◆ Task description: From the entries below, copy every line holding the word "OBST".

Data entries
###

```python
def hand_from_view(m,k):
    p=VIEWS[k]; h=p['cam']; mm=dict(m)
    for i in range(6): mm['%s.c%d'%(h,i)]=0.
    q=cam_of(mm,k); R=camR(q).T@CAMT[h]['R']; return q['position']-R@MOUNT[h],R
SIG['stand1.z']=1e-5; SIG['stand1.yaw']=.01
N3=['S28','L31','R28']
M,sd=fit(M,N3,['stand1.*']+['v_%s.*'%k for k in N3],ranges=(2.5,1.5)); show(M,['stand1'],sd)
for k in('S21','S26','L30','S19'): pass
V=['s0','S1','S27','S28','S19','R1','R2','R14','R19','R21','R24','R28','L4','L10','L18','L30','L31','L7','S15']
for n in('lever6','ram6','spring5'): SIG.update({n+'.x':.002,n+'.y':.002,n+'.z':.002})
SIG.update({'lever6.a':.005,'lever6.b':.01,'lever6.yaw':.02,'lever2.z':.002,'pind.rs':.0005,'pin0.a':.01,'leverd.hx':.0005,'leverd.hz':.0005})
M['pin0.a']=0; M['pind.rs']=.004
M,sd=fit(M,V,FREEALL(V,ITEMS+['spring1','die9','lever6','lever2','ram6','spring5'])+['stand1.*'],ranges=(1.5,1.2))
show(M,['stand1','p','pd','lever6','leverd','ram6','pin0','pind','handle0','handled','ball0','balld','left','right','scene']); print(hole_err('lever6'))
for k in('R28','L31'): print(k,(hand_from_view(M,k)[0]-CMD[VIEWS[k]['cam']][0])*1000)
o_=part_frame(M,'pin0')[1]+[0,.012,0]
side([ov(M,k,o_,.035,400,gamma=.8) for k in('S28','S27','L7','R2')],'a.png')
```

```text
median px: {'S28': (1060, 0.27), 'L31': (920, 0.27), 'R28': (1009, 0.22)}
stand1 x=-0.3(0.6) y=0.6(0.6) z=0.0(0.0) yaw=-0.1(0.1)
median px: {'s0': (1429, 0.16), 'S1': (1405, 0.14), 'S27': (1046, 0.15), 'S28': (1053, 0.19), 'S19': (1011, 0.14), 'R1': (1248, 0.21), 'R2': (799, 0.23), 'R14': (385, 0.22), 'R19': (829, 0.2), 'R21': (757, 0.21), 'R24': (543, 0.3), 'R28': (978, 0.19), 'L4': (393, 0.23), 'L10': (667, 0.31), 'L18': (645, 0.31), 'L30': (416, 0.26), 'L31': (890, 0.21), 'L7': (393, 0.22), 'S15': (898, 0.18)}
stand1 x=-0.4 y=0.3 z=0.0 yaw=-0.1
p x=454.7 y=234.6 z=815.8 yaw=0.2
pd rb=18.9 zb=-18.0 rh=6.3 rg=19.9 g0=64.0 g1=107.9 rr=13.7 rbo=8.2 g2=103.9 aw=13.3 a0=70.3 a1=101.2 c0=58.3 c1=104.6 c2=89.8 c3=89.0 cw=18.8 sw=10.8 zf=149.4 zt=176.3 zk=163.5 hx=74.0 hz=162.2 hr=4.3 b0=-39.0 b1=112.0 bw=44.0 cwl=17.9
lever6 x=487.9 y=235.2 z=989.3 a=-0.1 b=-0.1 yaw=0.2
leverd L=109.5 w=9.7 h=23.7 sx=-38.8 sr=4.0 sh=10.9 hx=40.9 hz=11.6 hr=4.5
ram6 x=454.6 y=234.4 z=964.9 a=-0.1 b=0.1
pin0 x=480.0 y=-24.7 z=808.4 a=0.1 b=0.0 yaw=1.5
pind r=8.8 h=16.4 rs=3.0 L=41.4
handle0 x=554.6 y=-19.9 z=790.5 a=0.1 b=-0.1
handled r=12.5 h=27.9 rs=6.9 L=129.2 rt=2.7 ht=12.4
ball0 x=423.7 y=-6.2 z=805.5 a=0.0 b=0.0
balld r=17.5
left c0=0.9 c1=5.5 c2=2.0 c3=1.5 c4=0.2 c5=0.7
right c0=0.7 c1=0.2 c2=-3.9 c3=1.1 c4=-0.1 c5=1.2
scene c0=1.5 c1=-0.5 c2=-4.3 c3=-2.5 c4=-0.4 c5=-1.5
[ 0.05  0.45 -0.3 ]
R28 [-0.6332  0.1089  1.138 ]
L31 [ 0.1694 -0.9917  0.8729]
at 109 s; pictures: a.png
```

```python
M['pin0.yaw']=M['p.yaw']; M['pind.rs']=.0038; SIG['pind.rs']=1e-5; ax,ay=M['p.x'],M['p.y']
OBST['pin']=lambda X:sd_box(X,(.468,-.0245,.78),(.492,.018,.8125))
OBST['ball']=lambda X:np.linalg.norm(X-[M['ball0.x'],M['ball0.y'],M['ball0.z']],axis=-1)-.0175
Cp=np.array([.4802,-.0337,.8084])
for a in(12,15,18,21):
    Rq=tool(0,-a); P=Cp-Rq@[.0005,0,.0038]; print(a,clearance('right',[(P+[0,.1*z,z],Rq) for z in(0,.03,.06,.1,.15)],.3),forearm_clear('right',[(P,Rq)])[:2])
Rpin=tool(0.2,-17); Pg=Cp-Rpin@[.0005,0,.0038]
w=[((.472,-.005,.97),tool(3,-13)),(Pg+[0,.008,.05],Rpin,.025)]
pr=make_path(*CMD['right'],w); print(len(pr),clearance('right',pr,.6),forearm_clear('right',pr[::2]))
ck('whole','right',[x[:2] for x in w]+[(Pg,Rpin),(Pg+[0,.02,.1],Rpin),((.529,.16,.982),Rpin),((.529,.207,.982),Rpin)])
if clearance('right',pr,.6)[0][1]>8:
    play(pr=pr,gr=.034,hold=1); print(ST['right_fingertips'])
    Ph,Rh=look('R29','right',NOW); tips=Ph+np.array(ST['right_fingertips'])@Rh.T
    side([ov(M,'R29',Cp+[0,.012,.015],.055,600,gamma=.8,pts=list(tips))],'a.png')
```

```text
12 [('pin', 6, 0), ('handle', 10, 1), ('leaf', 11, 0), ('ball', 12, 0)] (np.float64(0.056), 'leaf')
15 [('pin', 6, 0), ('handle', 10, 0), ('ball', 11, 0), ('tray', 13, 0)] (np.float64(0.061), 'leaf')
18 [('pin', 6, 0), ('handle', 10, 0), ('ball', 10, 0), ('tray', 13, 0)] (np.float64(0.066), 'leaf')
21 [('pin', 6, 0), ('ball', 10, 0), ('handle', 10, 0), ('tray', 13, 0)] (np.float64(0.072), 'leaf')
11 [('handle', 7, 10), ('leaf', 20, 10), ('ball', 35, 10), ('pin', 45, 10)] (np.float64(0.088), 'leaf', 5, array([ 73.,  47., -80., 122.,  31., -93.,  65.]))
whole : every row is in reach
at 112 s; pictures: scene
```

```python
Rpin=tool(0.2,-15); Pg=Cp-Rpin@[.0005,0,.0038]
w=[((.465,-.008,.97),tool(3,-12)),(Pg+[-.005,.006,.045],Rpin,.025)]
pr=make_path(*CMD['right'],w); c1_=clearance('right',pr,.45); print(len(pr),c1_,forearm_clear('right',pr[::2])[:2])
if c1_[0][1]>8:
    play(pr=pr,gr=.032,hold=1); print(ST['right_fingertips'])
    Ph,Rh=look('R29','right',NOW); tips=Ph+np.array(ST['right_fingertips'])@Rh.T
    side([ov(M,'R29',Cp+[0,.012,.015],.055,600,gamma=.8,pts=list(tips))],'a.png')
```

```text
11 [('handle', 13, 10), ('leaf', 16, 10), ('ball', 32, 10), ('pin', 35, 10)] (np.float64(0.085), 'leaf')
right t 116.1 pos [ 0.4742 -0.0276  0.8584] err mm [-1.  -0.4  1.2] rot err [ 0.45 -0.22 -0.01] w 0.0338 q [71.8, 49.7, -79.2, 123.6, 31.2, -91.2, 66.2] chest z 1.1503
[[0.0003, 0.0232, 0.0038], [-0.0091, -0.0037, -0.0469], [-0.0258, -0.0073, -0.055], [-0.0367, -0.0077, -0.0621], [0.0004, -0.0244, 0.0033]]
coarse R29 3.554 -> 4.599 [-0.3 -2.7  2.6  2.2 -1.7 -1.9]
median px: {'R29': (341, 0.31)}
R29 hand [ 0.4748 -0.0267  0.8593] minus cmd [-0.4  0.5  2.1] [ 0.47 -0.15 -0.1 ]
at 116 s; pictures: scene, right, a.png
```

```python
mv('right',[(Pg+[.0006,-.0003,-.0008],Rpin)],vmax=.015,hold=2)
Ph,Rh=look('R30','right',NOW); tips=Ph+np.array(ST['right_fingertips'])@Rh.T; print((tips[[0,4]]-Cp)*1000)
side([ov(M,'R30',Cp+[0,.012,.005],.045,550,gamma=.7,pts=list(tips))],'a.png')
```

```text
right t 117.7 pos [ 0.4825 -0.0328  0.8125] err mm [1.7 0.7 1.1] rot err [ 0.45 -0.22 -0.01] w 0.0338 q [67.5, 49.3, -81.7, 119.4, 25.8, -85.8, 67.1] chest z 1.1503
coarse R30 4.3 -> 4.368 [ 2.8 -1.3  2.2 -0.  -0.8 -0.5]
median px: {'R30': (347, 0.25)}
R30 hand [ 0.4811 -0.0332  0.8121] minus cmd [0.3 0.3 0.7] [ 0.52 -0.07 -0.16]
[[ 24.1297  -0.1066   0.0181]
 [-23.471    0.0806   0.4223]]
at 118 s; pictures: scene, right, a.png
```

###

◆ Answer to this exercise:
OBST['pin']=lambda X:sd_box(X,(.468,-.0245,.78),(.492,.018,.8125))
OBST['ball']=lambda X:np.linalg.norm(X-[M['ball0.x'],M['ball0.y'],M['ball0.z']],axis=-1)-.0175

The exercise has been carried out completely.